The name you know certain animals by, such as “cat” is its common name. But to scientists, every species on Earth has its own unique two-part name, including the genus, or generic, designation and the species, or specific, designation. This naming system is called binomial nomenclature, which allows scientists to easily communicate about a specific species without confusion. To a biologist, a cat is Felis catus, and within that are the various breeds.
Usually, specific names are based on something about the animal, such as where it lives or a physical trait. But some scientists have fun with the binomial system and name a species after a celebrity, company, or another famous source. From a Beyonce horsefly to a frog named after Prince Charles, find out how these clever scientific names were chosen.

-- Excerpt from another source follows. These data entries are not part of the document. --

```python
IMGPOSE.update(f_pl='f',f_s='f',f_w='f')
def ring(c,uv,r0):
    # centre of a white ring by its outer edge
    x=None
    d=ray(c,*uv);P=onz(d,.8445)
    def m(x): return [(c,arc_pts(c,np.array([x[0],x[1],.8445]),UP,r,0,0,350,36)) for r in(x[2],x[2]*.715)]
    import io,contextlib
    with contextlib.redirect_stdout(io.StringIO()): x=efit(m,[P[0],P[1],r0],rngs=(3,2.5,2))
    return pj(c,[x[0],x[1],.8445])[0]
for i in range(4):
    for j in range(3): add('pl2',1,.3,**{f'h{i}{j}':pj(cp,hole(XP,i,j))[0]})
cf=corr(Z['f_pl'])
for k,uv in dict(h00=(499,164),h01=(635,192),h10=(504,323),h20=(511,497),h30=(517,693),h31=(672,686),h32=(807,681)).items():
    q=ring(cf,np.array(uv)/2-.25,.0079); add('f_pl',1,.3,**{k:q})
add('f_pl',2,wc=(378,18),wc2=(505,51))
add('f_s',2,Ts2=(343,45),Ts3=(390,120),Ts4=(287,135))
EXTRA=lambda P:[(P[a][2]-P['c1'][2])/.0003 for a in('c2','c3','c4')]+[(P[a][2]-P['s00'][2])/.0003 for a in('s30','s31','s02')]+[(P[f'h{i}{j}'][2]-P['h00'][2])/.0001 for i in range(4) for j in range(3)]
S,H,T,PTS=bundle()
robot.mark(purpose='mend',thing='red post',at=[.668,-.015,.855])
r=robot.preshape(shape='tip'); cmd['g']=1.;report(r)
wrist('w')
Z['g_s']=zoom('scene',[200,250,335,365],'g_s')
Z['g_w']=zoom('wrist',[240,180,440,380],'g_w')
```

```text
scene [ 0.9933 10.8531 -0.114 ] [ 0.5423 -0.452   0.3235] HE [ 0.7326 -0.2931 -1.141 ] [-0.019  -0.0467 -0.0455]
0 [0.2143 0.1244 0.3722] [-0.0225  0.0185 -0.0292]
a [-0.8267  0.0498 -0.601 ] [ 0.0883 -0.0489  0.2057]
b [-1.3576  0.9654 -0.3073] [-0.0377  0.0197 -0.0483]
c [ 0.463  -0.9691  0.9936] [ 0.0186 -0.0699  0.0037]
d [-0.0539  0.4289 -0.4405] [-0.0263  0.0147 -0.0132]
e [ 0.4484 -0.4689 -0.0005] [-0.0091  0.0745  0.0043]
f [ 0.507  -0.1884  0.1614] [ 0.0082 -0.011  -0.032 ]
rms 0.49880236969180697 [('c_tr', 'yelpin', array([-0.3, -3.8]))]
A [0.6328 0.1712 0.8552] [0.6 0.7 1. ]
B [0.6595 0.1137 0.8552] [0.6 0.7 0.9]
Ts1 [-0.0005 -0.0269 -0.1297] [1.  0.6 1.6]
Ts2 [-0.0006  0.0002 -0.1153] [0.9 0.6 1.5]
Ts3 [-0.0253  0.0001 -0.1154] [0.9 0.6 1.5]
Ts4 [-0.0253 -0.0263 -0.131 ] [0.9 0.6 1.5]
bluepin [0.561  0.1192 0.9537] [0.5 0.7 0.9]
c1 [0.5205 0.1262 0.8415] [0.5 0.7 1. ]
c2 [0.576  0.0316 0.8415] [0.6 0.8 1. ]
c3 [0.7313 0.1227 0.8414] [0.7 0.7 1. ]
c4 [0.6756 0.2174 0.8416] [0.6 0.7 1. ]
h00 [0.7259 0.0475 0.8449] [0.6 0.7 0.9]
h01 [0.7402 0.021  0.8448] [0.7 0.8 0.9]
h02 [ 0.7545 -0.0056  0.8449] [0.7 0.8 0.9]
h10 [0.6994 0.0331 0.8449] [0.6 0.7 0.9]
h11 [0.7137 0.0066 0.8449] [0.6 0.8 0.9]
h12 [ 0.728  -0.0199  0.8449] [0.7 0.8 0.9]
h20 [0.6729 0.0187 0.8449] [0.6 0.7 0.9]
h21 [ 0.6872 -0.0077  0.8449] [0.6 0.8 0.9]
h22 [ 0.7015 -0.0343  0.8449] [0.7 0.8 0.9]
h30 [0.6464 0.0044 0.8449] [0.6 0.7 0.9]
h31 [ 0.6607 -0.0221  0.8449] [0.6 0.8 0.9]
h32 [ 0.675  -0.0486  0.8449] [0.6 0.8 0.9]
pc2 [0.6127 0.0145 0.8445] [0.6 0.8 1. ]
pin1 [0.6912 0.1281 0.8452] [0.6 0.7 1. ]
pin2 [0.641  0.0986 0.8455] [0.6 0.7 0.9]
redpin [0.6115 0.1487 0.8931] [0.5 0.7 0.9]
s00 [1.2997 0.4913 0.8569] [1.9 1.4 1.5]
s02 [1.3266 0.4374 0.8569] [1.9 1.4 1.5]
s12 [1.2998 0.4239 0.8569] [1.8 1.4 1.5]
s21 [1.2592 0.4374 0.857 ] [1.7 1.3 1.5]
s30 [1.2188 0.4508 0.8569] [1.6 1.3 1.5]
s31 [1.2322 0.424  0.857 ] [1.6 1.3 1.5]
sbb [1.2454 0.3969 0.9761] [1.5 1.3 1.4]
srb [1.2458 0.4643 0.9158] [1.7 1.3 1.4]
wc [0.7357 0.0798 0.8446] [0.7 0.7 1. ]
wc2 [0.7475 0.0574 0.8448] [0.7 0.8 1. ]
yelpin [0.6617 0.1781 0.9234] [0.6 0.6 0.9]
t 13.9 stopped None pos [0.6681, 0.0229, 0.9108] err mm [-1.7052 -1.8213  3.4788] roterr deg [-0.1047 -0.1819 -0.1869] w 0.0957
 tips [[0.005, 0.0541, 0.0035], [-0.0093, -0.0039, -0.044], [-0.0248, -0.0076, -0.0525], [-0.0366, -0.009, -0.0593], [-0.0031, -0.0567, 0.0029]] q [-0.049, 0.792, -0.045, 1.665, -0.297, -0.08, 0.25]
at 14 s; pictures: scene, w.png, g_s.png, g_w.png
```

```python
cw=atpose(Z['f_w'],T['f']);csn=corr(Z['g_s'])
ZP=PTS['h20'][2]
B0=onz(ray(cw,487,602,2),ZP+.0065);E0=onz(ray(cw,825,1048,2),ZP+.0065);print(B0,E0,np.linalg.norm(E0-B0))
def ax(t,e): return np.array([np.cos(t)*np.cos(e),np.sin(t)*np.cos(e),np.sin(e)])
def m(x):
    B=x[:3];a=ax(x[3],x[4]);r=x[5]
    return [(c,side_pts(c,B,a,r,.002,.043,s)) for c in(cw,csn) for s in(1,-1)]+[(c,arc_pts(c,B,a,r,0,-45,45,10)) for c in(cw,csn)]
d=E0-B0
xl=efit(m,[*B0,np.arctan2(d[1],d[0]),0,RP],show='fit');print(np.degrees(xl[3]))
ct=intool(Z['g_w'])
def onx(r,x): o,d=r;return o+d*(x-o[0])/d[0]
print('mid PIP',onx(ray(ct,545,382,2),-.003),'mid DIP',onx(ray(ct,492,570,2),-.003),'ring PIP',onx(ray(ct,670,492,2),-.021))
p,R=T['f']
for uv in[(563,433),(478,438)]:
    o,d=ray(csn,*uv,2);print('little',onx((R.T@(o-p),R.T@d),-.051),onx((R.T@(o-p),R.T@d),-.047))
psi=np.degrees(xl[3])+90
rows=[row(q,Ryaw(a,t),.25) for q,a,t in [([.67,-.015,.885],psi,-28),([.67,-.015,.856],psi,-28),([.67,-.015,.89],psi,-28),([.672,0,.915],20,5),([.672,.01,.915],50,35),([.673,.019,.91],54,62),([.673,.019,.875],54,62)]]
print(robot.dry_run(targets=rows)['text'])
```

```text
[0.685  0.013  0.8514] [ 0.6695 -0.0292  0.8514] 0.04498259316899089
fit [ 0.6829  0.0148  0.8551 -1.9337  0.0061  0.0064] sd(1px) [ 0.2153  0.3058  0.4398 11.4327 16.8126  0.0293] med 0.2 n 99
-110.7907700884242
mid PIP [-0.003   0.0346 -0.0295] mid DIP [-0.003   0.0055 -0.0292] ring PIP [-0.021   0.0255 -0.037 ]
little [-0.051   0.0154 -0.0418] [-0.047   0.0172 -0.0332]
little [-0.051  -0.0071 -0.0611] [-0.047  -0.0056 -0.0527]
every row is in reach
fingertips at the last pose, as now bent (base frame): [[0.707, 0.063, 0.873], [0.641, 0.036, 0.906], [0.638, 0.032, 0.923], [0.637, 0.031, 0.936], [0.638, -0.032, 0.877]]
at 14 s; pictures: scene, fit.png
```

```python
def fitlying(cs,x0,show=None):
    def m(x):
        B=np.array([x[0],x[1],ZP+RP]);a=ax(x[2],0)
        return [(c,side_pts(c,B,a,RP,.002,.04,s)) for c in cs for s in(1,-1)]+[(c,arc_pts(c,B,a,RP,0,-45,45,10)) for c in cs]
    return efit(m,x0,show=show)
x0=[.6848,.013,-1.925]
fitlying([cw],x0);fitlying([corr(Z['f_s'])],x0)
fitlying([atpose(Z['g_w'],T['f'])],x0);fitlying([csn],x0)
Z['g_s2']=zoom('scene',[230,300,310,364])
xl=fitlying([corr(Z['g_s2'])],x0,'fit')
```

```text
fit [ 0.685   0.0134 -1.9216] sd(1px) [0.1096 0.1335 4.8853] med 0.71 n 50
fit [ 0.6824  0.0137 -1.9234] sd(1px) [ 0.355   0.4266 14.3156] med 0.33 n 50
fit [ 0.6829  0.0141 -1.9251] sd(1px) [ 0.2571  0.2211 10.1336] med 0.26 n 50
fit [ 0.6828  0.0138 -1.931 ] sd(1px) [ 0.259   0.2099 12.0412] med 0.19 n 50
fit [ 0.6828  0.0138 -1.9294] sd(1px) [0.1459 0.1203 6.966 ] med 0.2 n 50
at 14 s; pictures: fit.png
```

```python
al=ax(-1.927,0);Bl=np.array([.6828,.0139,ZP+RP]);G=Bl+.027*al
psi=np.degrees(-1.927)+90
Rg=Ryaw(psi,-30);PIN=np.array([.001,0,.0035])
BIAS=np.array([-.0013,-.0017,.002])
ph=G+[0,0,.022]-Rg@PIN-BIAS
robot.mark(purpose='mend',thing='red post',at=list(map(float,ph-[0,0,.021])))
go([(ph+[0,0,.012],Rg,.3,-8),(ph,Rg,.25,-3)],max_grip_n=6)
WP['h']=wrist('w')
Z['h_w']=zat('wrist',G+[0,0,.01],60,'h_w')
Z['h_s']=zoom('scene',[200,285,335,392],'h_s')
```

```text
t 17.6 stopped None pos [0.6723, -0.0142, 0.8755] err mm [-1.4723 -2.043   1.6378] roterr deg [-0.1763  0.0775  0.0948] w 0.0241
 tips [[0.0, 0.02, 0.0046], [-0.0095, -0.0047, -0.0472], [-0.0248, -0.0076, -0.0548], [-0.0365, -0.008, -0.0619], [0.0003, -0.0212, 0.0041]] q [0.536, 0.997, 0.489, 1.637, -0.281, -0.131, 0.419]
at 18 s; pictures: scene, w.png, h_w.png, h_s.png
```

Scaptia beyonceae (Beyonce horsefly)
Back in 2012, Brian Lessard, researcher for the Commonwealth Scientific and Industrial Research Organization (CSIRO) named a newly found species of horsefly after the world-famous singer. The fly was initially collected in 1981, the same year Beyonce was born. Lessard explained that the dense, golden hairs on the fly reminded him of the flowing locks of the superstar. No word regarding Beyonce's reaction to the naming of the Australian horsefly.
Fedexia strieglei (FedEx Fossil)
Not all scientific names relate to living species — fossilized species need names, too. University of Pittsburgh student Adam Streigel found a 300-million-year old fossil of a new species of amphibian. The fossil was extracted in 2004 on land owned by the major shipping company FedEx, so as a nod to the company and to Streigel, the species was named Fedexia strieglei.
Agra katewinsletae (Kate Winslet beetle)
Kate Winslet is better known for her break-out role in Titanic (1997) than for the beetle named after her, but the two are connected. In 2002, entomologist Terry Erwin decided to name a newly discovered beetle after the Oscar winner in order to perhaps imbue some of Rose’s survival instincts in the beetle. He said of the Costa Rican beetle, “Her character did not go down with the ship, but we will not be able to say the same for this elegant canopy species, if all the rain forest is converted to pastures.”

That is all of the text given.